Comincio subito col dire che La chiave di Sara non mi è piaciuto. Non mi ha emozionato, non ha proprio mosso niente dentro di me, l’orrore che mostrava mi toccava solo superficialmente, lo sentivo in qualche modo costruito, artefatto. Sto cercando di capire meglio queste mie reazioni alla luce del consenso che il film ha ottenuto nel mondo e tra le persone a me vicine.
Al di là di tutto, La chiave di Sara ha il merito di raccontare un episodio storico gravissimo e dimenticato, avvenuto in Francia nel luglio 1942: il rastrellamento degli ebrei di Parigi, uomini, donne e bambini, e il loro concentramento al Vélodrome d’Hiver, dove furono trattenuti per giorni in condizioni inumane, per poi essere condotti prima in campi di smistamento e poi in quelli di concentramento e di sterminio. E il racconto non tralascia di mostrare che tutto si svolse su iniziativa delle milizie francesi e con l’organizzazione e sotto il controllo di poliziotti, funzionari e civili.
Il film procede su due binari: il primo segue le vicissitudini di Sara, una ragazzina sveglia e reattiva, dalla retata nella sua casa che la condurrà insieme ai suoi genitori al velodromo, fino agli anni Cinquanta; il secondo, ambientato nel 2009 mostra l’emozionante ricostruzione della vita di Sara da parte di una giornalista americana.
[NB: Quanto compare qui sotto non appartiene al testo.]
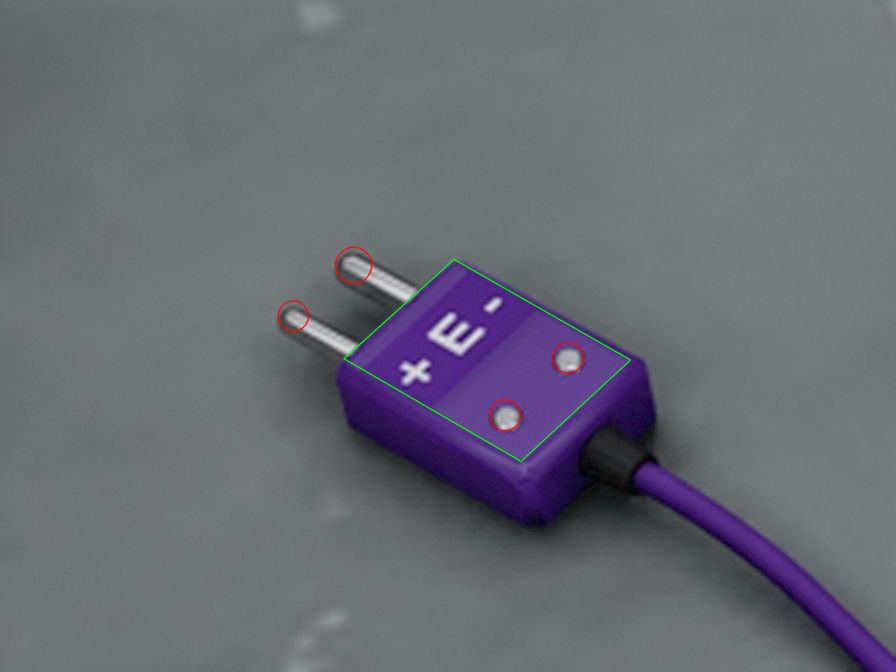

Sempre più coinvolta, anche per motivi personali, arriverà a conoscere la verità nonostante gli ostacoli oggettivi e i meccanismi di rimozione messi in atto dai diversi protagonisti.
È forse quest’ultima la parte migliore del film, quella che si segue con maggiore tensione e curiosità. L’altra, come dicevo all’inizio, non mi ha convinta.
Provo a spiegarmi. Nelle storie ambientate durante la Shoah accadono avvenimenti spesso incredibili, la ragione fa fatica a convincersi che siano accaduti veramente. Se poi certi film sono la trasposizione di romanzi, e neppure di buon livello, come è il caso di questo, tratto dal libro omonimo di Tatiana de Rosnay, c’è il rischio che qualcuno possa pensare che ci siano delle esagerazioni. E questo non giova alla causa, soprattutto in tempi di negazionismo e in prossimità della morte dei pochi superstiti ancora in vita, che li farà tacere per sempre.
E di situazioni che sono dure da credere ce ne sono, soprattutto quelle che vedono una piccola Sara, appena decenne, sempre lucida, determinata e piena di iniziativa, a volte più degli stessi adulti che la circondano, raggiungere obiettivi stupefacenti. La storia della chiave e di tutto quel che ne consegue, che non anticiperemo, è sicuramente intrigante, ma in quanto a verosimiglianza lascia molto a desiderare.
Inoltre, come spesso accade, c’è nel film la tendenza a voler per forza provocare le lacrime in chi guarda esasperando scene o soffermandosi molto a lungo su alcune di esse, come per esempio nel caso della separazione forzata tra madri e figli, che sembrava non finire più. E, nonostante questo, non riuscire a far scaturire emozioni in me che in questi casi sono più che vulnerabile.
Kristin Scott Thomas interpreta Julia, la giornalista, in modo come sempre ineccepibile, buoni anche gli altri interpreti, tra cui spiccano Niels Arestrup, il contadino che accoglie Sara, uomo burbero e tenero, con la sua bella faccia segnata dal tempo e i suoi capelli candidi, e ovviamente Mélusine Mayance, la piccola Sara.
Belle infine alcune immagini, come la corsa nei campi o l’albero in mezzo al grano dorato, anche se forse un po’ di maniera.
Mi piacerebbe conoscere gli argomenti di chi ha apprezzato il film e di chi, come me, non è rimasto soddisfatto dalla visione.